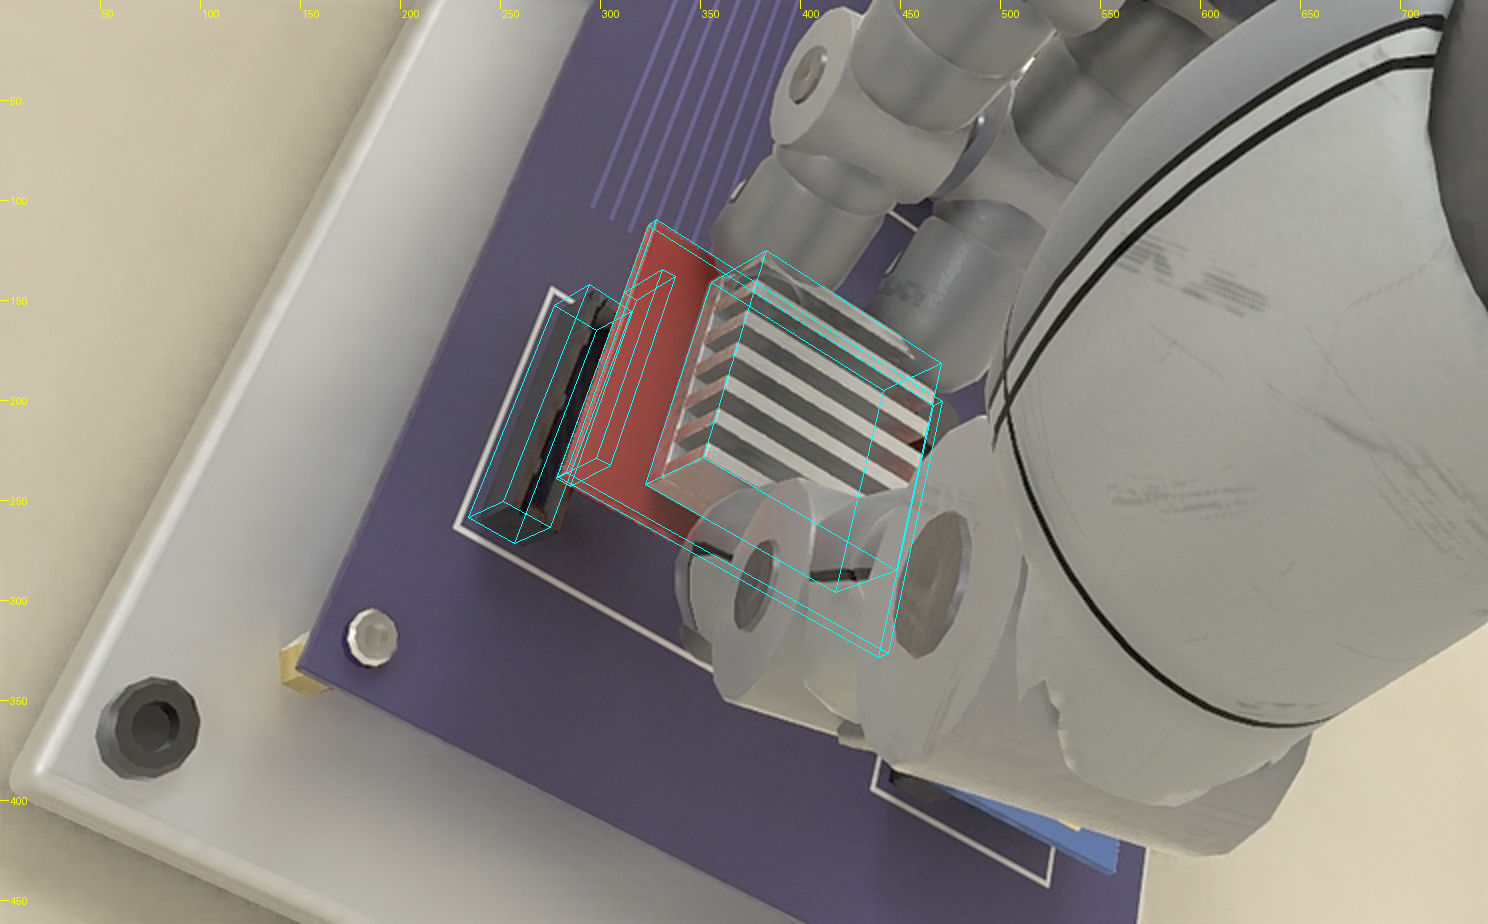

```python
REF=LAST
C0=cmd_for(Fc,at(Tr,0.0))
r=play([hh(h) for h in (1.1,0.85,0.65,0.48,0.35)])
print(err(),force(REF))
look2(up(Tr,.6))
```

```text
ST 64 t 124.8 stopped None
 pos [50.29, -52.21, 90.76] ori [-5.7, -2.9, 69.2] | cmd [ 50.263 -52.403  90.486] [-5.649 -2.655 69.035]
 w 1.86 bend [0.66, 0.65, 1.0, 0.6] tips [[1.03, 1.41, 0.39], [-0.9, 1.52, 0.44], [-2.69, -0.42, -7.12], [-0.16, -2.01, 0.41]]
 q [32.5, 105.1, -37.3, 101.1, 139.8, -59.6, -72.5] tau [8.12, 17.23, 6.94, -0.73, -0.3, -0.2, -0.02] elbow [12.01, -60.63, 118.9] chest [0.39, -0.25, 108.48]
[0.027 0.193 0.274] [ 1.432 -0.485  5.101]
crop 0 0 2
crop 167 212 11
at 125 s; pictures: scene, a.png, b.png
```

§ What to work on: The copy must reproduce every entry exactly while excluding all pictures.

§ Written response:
```python
REF=LAST
C0=cmd_for(Fc,at(Tr,0.0))
r=play([hh(h) for h in (1.1,0.85,0.65,0.48,0.35)])
print(err(),force(REF))
look2(up(Tr,.6))
```

```text
ST 64 t 124.8 stopped None
 pos [50.29, -52.21, 90.76] ori [-5.7, -2.9, 69.2] | cmd [ 50.263 -52.403  90.486] [-5.649 -2.655 69.035]
 w 1.86 bend [0.66, 0.65, 1.0, 0.6] tips [[1.03, 1.41, 0.39], [-0.9, 1.52, 0.44], [-2.69, -0.42, -7.12], [-0.16, -2.01, 0.41]]
 q [32.5, 105.1, -37.3, 101.1, 139.8, -59.6, -72.5] tau [8.12, 17.23, 6.94, -0.73, -0.3, -0.2, -0.02] elbow [12.01, -60.63, 118.9] chest [0.39, -0.25, 108.48]
[0.027 0.193 0.274] [ 1.432 -0.485  5.101]
crop 0 0 2
crop 167 212 11
at 125 s; pictures: scene, a.png, b.png
```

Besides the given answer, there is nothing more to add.